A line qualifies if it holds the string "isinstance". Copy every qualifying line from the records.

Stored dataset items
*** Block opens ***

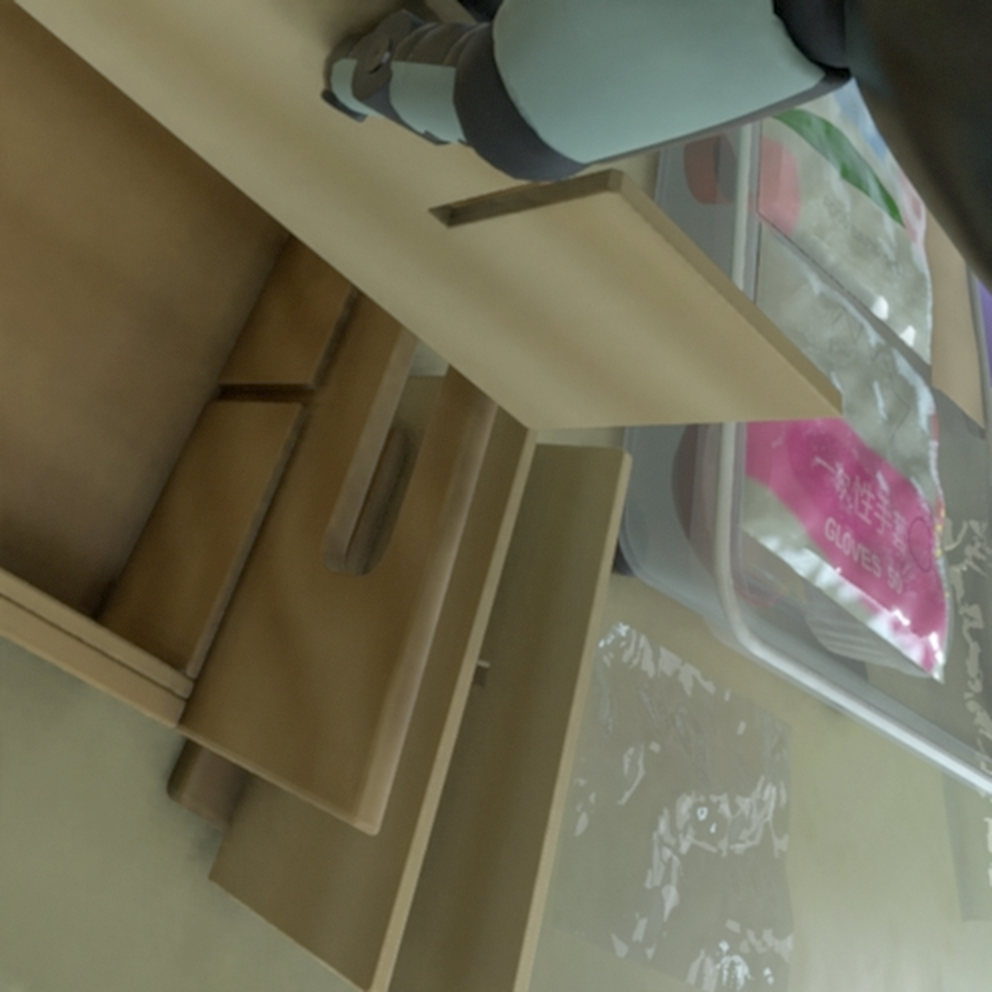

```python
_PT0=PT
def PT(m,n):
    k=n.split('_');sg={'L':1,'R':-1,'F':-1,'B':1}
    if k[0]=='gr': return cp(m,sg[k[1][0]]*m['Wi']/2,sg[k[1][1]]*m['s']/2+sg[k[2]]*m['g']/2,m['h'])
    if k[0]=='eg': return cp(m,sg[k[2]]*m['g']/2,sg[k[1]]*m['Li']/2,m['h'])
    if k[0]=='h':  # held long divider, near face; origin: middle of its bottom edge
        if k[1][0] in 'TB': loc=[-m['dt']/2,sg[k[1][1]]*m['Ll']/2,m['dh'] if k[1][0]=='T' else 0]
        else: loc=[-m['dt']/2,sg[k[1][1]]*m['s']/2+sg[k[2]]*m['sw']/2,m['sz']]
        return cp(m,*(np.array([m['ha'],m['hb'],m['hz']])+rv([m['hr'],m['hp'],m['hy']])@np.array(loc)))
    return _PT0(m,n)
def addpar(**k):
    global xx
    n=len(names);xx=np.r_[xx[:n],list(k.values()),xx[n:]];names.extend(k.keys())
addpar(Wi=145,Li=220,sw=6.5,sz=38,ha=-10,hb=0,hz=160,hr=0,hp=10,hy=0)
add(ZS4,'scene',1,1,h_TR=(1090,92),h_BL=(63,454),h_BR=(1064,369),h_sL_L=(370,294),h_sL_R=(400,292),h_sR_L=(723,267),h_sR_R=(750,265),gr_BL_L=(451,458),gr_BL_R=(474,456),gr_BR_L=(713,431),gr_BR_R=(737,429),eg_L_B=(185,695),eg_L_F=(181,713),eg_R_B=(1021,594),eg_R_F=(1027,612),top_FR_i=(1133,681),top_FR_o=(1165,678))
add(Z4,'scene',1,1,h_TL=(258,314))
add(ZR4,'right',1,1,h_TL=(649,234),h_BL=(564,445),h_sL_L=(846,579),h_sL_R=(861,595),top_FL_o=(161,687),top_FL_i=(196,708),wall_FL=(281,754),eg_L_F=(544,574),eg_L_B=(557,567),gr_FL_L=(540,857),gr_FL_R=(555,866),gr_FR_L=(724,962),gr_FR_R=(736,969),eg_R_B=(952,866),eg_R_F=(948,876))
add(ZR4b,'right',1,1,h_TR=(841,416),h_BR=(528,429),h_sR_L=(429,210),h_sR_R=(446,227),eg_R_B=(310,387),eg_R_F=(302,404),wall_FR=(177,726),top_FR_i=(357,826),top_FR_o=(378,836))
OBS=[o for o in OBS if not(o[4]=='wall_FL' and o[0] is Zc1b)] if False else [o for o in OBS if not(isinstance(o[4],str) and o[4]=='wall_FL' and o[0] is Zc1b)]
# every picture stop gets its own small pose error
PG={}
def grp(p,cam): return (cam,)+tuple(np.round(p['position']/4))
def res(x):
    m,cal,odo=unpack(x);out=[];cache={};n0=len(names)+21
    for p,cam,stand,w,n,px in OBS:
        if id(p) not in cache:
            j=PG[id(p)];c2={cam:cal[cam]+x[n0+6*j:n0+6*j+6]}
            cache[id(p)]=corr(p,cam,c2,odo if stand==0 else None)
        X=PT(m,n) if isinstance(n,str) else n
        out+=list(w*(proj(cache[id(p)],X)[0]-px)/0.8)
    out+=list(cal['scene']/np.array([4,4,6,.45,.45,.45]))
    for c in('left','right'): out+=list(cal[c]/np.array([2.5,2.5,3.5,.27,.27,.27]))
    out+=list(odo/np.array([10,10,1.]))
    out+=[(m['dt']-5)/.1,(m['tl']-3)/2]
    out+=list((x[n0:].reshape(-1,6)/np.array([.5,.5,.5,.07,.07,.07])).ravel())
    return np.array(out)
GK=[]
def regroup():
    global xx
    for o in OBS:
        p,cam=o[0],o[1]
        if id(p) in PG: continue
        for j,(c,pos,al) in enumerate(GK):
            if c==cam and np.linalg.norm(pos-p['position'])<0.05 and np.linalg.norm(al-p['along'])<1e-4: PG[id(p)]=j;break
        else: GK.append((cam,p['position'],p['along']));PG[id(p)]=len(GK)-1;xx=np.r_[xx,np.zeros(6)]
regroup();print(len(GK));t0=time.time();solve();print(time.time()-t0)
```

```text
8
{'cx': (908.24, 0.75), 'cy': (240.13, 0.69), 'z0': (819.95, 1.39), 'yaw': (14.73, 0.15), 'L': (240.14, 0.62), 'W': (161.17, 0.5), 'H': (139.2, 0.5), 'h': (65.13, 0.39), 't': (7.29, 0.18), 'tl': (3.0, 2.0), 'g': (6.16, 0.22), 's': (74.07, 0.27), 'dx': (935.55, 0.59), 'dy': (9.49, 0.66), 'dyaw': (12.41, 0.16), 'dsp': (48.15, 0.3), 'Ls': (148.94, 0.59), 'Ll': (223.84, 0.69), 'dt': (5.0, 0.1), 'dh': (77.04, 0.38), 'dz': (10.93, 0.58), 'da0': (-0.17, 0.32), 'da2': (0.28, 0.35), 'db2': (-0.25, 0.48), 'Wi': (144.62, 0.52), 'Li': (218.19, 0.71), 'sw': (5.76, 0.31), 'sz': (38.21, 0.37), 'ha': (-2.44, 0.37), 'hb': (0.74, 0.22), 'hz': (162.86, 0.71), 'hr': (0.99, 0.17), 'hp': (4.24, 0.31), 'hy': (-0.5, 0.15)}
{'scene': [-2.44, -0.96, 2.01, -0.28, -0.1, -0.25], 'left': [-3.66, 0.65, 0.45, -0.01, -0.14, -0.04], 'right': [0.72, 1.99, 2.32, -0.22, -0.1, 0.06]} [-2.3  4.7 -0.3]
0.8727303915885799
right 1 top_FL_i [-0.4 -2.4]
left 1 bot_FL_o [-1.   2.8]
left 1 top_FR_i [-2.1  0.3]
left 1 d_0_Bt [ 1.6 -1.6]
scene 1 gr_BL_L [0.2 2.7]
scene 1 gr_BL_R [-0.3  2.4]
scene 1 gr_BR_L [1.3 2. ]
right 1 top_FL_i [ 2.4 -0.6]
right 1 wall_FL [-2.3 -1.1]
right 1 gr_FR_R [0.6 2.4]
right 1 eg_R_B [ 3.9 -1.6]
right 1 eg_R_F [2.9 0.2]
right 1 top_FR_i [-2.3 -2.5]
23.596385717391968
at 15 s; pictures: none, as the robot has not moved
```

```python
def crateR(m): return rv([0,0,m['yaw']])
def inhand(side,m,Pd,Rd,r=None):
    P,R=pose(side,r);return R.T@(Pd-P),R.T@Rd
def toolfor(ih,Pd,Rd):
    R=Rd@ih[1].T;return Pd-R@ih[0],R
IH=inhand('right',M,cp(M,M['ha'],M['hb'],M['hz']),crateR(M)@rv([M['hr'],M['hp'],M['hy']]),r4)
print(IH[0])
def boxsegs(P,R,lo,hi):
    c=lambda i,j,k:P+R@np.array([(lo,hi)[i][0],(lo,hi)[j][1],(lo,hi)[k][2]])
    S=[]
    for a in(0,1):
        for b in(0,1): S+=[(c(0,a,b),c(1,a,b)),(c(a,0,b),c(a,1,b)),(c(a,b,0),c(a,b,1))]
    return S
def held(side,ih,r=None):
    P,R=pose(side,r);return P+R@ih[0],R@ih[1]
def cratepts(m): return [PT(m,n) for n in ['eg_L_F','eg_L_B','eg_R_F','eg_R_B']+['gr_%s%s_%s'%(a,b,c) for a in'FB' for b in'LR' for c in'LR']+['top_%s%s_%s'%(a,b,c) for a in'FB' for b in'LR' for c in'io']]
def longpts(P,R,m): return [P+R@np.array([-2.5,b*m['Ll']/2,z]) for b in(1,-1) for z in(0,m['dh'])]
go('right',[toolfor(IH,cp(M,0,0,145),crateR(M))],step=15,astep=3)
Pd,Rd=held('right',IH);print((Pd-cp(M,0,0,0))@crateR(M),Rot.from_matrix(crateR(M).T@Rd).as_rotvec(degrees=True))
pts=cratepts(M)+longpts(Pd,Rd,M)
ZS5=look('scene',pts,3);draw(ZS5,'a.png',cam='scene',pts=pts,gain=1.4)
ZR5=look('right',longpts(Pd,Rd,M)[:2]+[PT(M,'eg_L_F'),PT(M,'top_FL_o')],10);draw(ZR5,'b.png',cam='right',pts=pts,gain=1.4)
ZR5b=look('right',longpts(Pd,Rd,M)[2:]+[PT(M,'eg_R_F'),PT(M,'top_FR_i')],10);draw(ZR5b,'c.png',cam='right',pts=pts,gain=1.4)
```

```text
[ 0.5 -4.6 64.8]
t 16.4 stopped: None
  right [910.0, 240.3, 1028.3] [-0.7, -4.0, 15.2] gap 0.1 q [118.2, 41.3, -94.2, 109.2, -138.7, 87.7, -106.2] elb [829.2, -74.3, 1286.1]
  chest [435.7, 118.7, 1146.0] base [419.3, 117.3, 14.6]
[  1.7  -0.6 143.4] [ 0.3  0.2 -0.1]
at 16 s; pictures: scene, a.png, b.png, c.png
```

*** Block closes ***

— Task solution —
OBS=[o for o in OBS if not(o[4]=='wall_FL' and o[0] is Zc1b)] if False else [o for o in OBS if not(isinstance(o[4],str) and o[4]=='wall_FL' and o[0] is Zc1b)]
        X=PT(m,n) if isinstance(n,str) else n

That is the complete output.